Parallèlement, “le fret aérien a le vent en poupe, ce secteur est très louable depuis la crise», souligne Matteo Mirolo de Transport et Environnement. En effet, selon l’Iata, le volume de fret transporté devrait dépasser de 8 % celui d’avant la crise sanitaire. Et l’indicateur de rentabilité clé du secteur, le prix de la tonne transportée au kilomètre, devrait augmenter de 15 %. Avant la crise, les soutes des avions de passagers étaient remplies de marchandises et cela représentait 15 % des recettes des compagnies. Avec la chute de l’aviation commerciale, certaines compagnies se sont recentrées sur des vols cargo qui ont été représentés “environ un tiers des chiffres d’affaires totaux des compagnies aériennes“, indique Brendan Sullivan, responsable du secteur du fret à l’IATA. Et la demande des entreprises dépasse l’offre. Entre la désorganisation du transport maritime et l’augmentation des prix, la pression sur le fret aérien s’est encore renforcée .
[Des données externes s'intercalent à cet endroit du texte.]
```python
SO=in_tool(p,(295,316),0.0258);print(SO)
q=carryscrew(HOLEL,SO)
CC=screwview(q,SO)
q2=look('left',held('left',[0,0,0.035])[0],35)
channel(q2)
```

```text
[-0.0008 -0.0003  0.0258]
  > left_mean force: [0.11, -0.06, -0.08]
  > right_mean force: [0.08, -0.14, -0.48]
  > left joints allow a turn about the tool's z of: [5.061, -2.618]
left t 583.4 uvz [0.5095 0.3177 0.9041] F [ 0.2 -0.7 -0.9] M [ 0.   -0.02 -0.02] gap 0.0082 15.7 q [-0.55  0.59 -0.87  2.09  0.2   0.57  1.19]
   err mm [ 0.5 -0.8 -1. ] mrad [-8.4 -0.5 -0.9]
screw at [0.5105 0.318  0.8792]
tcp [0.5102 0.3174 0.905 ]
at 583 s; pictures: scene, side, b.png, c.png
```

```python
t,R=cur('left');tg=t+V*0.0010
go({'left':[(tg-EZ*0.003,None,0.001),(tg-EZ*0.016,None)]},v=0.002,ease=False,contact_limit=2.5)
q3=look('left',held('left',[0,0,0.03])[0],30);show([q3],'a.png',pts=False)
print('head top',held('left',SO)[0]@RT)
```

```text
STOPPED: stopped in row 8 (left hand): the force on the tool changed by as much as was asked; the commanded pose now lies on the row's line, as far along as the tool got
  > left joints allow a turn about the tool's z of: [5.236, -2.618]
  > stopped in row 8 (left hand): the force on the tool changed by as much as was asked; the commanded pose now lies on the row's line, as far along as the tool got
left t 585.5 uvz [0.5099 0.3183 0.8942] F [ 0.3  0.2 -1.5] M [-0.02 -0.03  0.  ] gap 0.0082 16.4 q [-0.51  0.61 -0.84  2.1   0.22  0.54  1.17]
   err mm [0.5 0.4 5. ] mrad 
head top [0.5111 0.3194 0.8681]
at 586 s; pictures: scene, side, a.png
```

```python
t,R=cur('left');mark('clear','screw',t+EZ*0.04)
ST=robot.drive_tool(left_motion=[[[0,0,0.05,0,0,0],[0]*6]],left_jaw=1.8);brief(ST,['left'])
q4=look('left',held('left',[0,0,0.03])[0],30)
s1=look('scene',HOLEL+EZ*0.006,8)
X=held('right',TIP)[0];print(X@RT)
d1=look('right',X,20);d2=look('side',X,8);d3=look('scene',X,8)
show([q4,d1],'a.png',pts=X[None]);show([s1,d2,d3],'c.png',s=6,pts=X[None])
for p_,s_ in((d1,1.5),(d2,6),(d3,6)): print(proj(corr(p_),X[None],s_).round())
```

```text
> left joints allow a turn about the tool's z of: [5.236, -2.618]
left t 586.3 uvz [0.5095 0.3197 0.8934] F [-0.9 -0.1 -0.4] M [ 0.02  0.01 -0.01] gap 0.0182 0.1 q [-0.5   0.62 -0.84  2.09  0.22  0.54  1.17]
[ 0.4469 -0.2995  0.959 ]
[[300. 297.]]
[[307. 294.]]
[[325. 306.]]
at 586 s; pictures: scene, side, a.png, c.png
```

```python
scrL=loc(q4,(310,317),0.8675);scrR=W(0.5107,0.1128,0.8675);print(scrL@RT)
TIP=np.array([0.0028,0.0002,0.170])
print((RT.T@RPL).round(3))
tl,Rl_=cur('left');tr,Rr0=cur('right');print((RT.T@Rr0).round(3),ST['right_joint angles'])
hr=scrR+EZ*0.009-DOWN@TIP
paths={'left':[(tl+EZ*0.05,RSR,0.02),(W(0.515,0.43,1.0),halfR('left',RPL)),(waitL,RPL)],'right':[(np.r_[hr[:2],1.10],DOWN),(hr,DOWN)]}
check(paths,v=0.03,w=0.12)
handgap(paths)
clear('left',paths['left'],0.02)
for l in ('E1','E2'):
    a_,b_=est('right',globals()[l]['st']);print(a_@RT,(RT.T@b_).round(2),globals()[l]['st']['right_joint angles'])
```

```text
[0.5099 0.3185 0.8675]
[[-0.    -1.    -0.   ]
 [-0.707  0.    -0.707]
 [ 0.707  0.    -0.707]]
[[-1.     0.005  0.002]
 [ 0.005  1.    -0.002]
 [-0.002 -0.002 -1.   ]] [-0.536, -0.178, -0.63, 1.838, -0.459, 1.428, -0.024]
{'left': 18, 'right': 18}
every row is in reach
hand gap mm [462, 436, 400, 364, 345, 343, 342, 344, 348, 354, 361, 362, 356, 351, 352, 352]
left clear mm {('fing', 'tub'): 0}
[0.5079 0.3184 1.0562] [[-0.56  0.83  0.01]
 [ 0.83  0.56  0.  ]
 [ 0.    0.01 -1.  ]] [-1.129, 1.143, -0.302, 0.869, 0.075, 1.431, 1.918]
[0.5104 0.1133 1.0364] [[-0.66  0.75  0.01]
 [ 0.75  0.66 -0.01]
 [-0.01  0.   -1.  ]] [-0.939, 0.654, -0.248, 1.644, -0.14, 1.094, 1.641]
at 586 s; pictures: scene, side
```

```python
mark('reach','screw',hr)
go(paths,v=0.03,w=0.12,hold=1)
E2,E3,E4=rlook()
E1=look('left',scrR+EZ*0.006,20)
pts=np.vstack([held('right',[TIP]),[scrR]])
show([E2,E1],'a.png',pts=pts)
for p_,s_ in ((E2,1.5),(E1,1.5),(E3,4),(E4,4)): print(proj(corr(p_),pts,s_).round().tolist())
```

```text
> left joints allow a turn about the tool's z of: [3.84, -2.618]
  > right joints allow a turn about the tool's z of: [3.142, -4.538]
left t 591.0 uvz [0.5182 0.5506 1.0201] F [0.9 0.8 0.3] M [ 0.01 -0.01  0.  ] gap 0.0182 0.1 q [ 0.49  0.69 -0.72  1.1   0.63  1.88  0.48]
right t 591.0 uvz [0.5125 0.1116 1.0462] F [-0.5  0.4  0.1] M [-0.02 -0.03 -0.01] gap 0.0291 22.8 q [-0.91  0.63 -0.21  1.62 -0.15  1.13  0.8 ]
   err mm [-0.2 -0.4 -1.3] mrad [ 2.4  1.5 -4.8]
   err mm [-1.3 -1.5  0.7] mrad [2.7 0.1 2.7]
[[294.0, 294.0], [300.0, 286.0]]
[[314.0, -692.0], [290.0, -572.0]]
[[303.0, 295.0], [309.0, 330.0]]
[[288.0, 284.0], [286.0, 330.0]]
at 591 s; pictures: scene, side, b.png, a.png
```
Même si le bilan des émissions du secteur aérien reste (encore) en-deça de celui qui prévalait avant la pandémie – les booms de l’aviation d’affaire et du fret ne compensent pas la baisse de l’aviation commerciale – il devient urgent de décarboner le secteur. Grégoire Carpentier plaide pour la mise en place d’une réglementation incitative, “par exemple en encourageant l’électrification du parc”. L’ingénieur et cofondateur du collectif Supaéro Décarbo défendez ainsi la mise en place d’un “budget carbone et une trajectoire de réduction des émissions de l’aviation internationale et la nomination d’une instance chargée de leur pilotage“. Une solution qui concernerait ainsi l’ensemble du secteur.